Proving his title was no fluke Parsons finished in the top five of every Cup series’ standings up to and including 1980, winning the Daytona 500 in 1975 along the way, before retiring to the commentary box in 1988. 

Parsons is a member of the International Motorsports Hall of Fame and the NASCAR Hall of Fame, and was named as one of NASCAR’s top 50 drivers in history. Always hard to beat on track, Parsons was resolutely the people’s champion too, being a brave competitor with a sheer love of driving. Always noted as a gentleman, Parsons died from cancer in 2007.

The painstaking restoration of the Chevelle was led by Tex Powell, an original crew DeWitt Racing member, assisted by other members of the crew who staffed the championship-winning team.

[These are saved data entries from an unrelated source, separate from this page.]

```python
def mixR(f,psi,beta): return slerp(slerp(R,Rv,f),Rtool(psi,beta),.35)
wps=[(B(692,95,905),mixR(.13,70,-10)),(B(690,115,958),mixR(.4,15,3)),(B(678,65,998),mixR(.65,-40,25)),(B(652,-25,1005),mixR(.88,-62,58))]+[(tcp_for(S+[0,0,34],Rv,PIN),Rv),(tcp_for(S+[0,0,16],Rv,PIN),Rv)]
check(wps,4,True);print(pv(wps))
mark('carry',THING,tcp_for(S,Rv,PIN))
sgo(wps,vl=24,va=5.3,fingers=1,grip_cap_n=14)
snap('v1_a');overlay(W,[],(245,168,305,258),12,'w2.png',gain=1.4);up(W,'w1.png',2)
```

The car features a period-exact 427 Chevrolet engine rebuilt by GM’s research and development group in Detroit, as well as correct-design exhaust for the era, the 1973 NASCAR rollcage, Stewart Warner gauges, Jones tachometer, Simpson safety belt, Holman Moody wheels and Goodyear tyres.

It also has original features including an original seat recovered by the same man who originally upholstered it as well as the original fuel cap that one team member had kept since the 1973 championship.